Dan Hinata hanya diam. Gadis itu terlampau sibuk menelusuri sorot manik biru tersebut. Mencari kalau-kalau Naruto hanya mengerjainya. Dan nyatanya, sapphire itu terlihat tulus. Hingga rasanya, pipi Hinata memanas. Gadis itu bahkan tak sadar menganggukkan kepalanya pelan. Yang berakhir dengan dadanya yang sesak akibat pelukan yang Naruto luncurkan padanya.

.

.

.

Epilog

"Hei! Ini… disini masih kotor!"

Hinata memicingkan matanya. Menatap tangan Naruto yang menunjuk lantai dibawah kursinya. Gadis itu menghela napas sebelum ia membawa peralatan pelnya.

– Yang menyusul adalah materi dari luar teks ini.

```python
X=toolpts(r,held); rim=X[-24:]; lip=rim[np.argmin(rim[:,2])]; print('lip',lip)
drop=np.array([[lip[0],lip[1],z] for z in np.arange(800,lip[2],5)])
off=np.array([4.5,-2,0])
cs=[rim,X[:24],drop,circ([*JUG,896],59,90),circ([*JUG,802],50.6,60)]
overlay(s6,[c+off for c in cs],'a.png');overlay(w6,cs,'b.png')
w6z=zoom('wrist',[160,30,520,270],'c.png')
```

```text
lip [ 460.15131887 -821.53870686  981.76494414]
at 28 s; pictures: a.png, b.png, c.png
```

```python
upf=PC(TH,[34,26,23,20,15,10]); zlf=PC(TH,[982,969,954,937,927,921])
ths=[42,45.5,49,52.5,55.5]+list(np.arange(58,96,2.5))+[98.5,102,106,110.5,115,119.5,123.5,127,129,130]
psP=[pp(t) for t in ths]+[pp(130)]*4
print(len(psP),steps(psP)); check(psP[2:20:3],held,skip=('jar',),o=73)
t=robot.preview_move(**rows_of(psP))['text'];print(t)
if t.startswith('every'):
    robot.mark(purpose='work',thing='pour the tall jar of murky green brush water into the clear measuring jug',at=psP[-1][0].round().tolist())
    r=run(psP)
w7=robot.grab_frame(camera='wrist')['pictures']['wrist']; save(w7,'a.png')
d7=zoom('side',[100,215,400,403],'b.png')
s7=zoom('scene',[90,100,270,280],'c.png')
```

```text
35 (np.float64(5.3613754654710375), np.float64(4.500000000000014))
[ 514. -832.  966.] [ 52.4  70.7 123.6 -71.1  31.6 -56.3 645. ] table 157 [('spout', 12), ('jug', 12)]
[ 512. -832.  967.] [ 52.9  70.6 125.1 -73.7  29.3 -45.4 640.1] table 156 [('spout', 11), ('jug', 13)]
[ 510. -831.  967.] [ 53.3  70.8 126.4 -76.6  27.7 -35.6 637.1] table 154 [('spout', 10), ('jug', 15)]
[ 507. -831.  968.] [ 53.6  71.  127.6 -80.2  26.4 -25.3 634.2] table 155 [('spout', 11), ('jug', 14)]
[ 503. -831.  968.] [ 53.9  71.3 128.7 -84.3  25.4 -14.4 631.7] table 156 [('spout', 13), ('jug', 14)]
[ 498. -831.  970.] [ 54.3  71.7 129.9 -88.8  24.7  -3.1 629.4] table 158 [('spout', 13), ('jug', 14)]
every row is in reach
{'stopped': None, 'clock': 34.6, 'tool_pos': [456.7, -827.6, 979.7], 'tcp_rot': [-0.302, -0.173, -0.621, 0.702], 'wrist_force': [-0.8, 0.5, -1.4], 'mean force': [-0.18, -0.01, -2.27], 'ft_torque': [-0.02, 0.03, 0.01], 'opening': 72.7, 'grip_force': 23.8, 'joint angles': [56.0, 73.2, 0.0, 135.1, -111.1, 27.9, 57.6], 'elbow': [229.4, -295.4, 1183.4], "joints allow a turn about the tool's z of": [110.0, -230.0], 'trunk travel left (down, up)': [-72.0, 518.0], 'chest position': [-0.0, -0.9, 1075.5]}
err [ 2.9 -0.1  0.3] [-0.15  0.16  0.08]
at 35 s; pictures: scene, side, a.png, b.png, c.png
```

"Disini pun debunya masih tebal!" Naruto beralih pada meja didepannya. Pria itu mengelus permukaan bawah meja dengan telunjuknya.

"Jangan bermalasan, kau harus serius membersihkannya!" Naruto meniup telunjuknya, membersihkan debu yang tertempel disana. "tempat tinggal yang kotor itu, sarang penyakit tau."

Dasar tidak sadar diri. Batin Hinata, mengingat betapa kotor dan berantakannya apartemen ini saat pertama kali ia masuk kesini tiga minggu yang lalu.

Hinata masih memperhatikan Naruto. Ia hanya mengumpat dalam hati. Bukannya tanpa alasan ia kesal, ini sudah ketiga kalinya hari ini Hinata membersihkan apartemen itu. Dan sekarangpun pemuda itu masih memprotes hasil kerjanya. Dia salah apa sih? Apa Naruto hanya ingin menindasnya?

"disini juga masih banyak sekali debu!" Kali ini pemuda itu berjalan menuju rak sepatu disamping pintu. Pemuda itu berjongkok, memastikan kebersihan benda tersebut.

"Dan ini juga!" beralih ke tempat lainnya lagi.

Hinata meremas gemas ujung roknya. Kesabarannya habis. Tiga sudut siku-siku mulai tercetak dipelipisnya.

"Kemudian disini… Di sini… Ini… itu … dan bla bla bla!"

Gadis itu menarik napas panjang dan "Kenapa tidak kau saja yang mengerjakannya!" teriaknya frustasi. Menghentikan kegiatan Naruto menyelusuri sudut ruangan apartemennya.

Oh ayolah, sejak pengakuan Naruto tentang perasaannya seminggu yang lalu ia masih saja harus menyelesaikan syarat permintaan maaf ini. Tidakkah pemuda itu membebaskannya saja? Diakan sudah menjadi pacarnya!

"K … kenapa kau marah, Hinata?" ia meringis mendapati aura merah yang terpancar dari tubuh Hinata. "Kau kan sudah berjanji akan melakukannya selama sebulan penuh!"

"…."

"Lagipula, hukumanmu hanya bersisa beberapa hari lagi saja!"

"…."

"…."

"Lupakan!" gadis itu menghela napas pasrah. "kau duduklah, aku akan kembali membersihkannya!"

dan Hinata menyesali perbuatannya waktu itu. Harusnya ia beri tambahan sekali lagi saja tendangannya saat itu. Tidak, tidak… mungkin tiga kali.